With each journey of the great-light across the blue above, I saw new things, strange things, creeping things, crawling things, flying things, running things, things that killed other things, things that helped other things. I remember a rest stop with a resplendent flaming red of dry leaves as far as the eyes can see. I had even made new friends. But Pa Gale had said we could not stay, that we had to leave before there was too much white in the blue above.


Why Pa?” I had trilled.


The gale that moves is the gale that lives” he had whistled with an air of sagacity. But I am not a sage you see, and I did not understand.


Why can’t we make another home here?” I had persisted


A true gale knows its way home” Another snippet of seeming wisdom that made no sense.


But Pa, this place is cozy and nice. And I have made new friends. I want to stay.” I countered.


It is cozy, yes. Nice even. The insects here have a certain exotic allure, but it is not home” he twittered.


So how do we know when we have arrived?”, I twittered back.
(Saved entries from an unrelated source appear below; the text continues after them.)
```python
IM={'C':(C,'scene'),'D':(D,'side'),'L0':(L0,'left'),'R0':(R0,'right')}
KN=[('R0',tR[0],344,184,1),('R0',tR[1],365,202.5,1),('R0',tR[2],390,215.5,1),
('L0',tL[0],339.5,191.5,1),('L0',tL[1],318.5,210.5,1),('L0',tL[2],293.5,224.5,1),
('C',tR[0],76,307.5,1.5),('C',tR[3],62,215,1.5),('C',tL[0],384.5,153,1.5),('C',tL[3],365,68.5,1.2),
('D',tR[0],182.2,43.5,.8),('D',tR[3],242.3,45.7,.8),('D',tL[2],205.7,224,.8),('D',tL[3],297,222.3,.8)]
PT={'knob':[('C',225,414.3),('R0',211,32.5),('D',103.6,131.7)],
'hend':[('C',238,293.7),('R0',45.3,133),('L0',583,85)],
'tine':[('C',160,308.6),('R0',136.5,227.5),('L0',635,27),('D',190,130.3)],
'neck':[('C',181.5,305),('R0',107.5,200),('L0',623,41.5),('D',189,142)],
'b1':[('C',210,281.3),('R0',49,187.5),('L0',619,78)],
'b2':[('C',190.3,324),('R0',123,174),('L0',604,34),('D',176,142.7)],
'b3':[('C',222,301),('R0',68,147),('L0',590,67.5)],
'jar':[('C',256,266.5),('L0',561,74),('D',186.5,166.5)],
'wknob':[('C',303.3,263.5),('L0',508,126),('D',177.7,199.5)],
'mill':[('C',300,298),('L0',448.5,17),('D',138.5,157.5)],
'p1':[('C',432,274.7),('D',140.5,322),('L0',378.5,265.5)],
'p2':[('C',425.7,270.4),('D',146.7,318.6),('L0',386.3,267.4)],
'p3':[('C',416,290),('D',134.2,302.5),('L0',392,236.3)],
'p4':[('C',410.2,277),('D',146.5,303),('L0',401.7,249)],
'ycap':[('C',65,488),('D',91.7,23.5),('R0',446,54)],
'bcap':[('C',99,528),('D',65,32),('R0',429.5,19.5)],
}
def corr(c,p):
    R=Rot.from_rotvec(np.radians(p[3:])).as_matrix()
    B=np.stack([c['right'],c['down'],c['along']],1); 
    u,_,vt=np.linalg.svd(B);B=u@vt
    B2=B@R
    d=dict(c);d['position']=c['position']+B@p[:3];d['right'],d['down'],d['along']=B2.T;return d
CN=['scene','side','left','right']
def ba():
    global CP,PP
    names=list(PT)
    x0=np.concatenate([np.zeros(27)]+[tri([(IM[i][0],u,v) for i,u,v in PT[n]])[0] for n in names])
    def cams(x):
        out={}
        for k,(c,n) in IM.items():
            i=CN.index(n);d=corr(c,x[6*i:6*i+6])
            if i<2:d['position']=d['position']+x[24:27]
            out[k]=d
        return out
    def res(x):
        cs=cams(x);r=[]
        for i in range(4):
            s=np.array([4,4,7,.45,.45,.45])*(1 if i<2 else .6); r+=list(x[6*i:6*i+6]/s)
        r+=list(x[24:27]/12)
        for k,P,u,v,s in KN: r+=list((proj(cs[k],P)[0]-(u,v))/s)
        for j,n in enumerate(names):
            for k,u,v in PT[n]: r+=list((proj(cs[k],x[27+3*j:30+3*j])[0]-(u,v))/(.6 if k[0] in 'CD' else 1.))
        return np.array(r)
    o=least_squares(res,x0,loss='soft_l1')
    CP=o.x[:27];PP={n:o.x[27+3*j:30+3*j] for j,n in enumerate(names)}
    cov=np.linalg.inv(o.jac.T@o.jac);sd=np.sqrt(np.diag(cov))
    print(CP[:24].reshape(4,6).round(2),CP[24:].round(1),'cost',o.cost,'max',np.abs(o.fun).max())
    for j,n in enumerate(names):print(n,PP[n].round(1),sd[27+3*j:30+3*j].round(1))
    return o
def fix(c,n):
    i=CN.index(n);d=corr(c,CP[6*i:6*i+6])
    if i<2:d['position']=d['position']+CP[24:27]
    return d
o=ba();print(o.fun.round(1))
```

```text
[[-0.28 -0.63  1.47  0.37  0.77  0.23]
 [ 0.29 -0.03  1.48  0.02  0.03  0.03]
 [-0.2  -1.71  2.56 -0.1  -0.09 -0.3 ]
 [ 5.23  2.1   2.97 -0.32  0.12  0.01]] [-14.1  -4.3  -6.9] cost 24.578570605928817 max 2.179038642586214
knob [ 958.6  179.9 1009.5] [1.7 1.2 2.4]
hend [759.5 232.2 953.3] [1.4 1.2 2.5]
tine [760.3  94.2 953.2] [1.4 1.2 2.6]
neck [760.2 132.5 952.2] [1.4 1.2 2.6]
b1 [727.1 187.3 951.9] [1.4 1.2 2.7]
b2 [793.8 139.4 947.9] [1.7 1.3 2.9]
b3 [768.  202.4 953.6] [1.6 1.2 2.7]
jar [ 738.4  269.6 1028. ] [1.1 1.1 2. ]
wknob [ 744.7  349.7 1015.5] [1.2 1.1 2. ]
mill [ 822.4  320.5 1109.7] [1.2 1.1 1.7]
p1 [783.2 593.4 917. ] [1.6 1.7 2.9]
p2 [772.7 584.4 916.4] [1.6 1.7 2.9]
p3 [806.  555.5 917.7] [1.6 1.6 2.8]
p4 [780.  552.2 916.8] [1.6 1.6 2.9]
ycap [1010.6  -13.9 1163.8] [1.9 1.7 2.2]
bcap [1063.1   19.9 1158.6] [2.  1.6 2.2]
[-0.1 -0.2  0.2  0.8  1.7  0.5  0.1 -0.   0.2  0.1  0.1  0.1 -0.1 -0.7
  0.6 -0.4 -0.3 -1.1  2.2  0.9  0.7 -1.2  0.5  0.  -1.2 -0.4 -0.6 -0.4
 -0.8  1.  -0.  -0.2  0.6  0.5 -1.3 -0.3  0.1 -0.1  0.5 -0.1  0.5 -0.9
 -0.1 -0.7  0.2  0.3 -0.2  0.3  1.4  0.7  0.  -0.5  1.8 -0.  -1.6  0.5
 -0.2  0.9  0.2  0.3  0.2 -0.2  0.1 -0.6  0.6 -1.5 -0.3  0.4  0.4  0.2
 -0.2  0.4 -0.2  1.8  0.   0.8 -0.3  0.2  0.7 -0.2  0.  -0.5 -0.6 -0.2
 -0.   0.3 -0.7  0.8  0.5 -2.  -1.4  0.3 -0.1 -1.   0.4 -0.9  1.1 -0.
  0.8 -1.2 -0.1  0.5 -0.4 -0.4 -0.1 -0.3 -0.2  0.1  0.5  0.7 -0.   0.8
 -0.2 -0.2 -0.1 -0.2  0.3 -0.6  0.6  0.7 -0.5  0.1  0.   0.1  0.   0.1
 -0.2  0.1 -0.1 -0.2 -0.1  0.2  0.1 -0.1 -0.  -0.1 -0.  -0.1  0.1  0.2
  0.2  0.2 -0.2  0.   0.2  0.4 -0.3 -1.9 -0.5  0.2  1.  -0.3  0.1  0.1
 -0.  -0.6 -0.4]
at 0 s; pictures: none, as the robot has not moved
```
We feel it in our bones, in the breeze, in the smell of the air and how it fluffs our wings.” He cooed in a birdsong, I was yet to recognize.


But I don’t understand, Pa”, I chirruped repeatedly.


You will”, he warbled gently and with that he had flapped his wings to join the others as we took our positions in the blue above.


Every now and then a huge gust of wind will threaten to break our formation. On Ma Gale’s signal we would fly closer, and on Pa Gale’s we would spread out. Ma Gale had warned that gales who did not eat their greens would be swallowed by the gust of wind because they would be too weak to keep flying. But the blustery wind had come and we were swallowed, green-eating gales and all. I promise, I had eaten all my greens. I still do, in fact. Maya insists on it. Anyway, I am getting ahead of myself, again.


So we were all swallowed by the wind that does not care whether you ate your greens or not. I managed to find a cluster of rocks and held on to its sides with my beak. Finally, the wind left. I called out “Ma, Pa, Baba, Lala, Kaka, Kuku, Fufu, Juju…” No gale twittered back. I sang, I chirped, I warbled, I trilled every distress call I knew. Still no gale.


I think I must have broken a wing because when I tried to fly it hurt badly. I found a few sickly earthworms and decaying shrub to keep me nourished and hopeful. But as the chill of the darkness moseyed in, so did my despair. I tucked my wings in, bowed my head and closed my eyes.


I like to think now that I was waiting gallantly for death to knock on my beaks; unafraid, unperturbed and unstressed. I don’t know how they found me but they did, the people with skin as brown as the earth. They gave me food and tended to my broken wing. They made a home of twigs for me and then put a fortress around it. In return, I sang and danced for them. And yes, I have since learnt how to dance well. It made them very happy.


My bones are shaking excitedly. My Maya will soon be back. She always has something special to give me when she returns. I look forward to our long talks on politics, society and Afreeca. I can already hear her voice greeting the others outside. She opens the door and I flit around excitedly.


"Hi Kwabs" she croons in a heavy gale-ese accent.


She feeds me a juicy wiggle straight from her palms. I peck at it greedily, my bones still shaking. She settles down in her lazy chair picks up her blue stick and her stack of big white leaves. My Maya really likes to leave dainty little marks on the white leaves.


I must be really excited today because my bones don’t stop shaking.

Before the shadows of their wings darken the door post, before the children run out to bid them farewell, I realize why. There it is, in the breeze that beckons, in the smell of the air and how it fluffs my wings.


Ma, Pa, Juju, Fufu


And I open my throat and start to sing.